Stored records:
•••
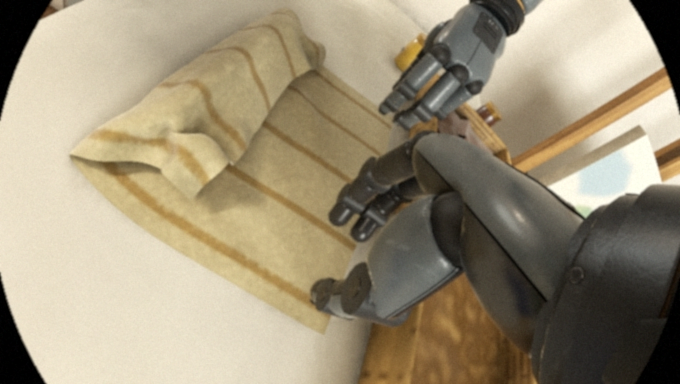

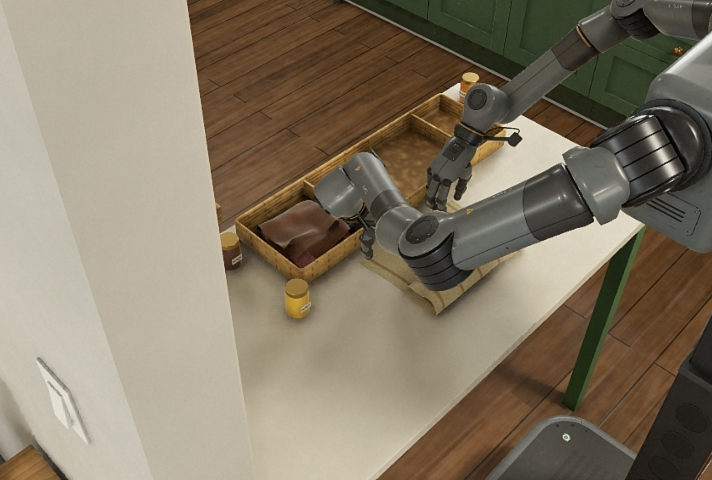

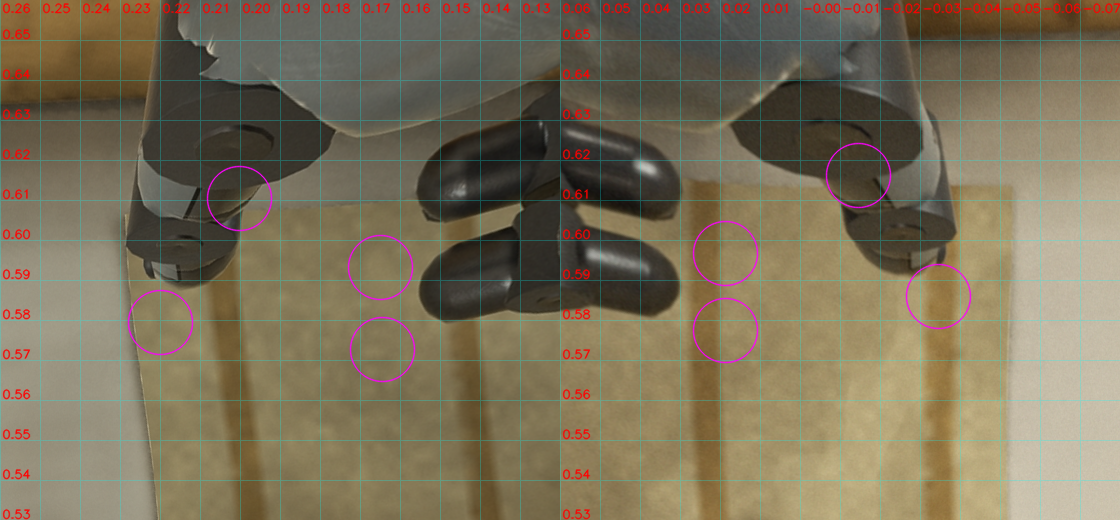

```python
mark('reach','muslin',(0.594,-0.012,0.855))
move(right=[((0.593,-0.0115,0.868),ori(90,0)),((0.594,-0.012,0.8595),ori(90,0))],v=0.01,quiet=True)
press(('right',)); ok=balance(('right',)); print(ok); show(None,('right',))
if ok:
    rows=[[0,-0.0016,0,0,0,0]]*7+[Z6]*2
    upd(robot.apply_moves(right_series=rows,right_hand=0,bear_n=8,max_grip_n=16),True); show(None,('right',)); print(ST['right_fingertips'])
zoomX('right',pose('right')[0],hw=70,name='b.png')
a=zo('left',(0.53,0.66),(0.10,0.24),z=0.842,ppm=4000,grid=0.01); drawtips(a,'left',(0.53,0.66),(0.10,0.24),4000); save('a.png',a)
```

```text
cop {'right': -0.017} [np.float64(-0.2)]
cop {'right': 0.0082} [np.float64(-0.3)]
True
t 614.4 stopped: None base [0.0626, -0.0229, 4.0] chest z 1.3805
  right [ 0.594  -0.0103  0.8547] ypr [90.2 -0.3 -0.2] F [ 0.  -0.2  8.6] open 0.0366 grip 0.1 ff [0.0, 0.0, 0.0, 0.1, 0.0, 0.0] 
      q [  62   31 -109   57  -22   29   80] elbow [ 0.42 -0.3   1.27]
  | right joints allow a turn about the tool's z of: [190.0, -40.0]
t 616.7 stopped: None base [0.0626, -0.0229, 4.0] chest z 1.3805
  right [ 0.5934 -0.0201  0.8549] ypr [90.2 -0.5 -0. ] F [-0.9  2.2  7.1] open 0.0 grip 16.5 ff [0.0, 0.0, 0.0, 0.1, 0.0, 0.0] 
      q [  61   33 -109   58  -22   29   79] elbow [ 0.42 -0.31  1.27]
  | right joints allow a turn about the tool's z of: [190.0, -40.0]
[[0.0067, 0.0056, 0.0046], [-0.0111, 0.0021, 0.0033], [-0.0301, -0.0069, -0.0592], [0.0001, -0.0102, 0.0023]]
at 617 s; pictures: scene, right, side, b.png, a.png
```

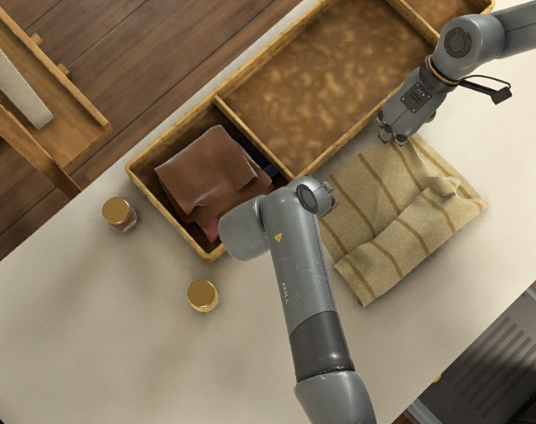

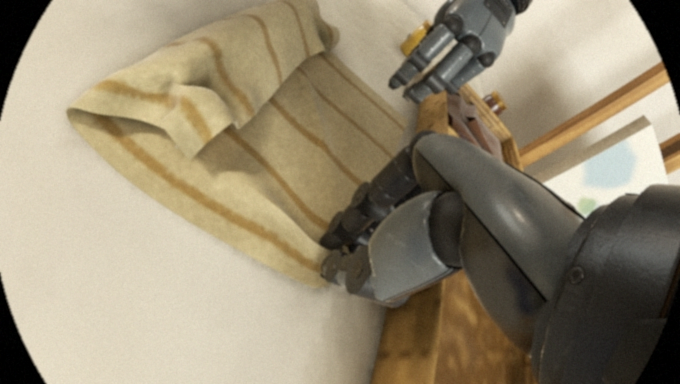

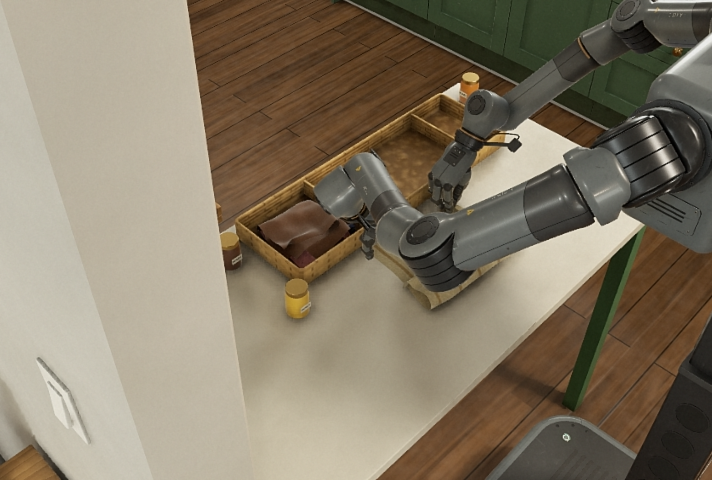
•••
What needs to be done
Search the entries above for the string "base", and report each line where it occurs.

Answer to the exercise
t 614.4 stopped: None base [0.0626, -0.0229, 4.0] chest z 1.3805
t 616.7 stopped: None base [0.0626, -0.0229, 4.0] chest z 1.3805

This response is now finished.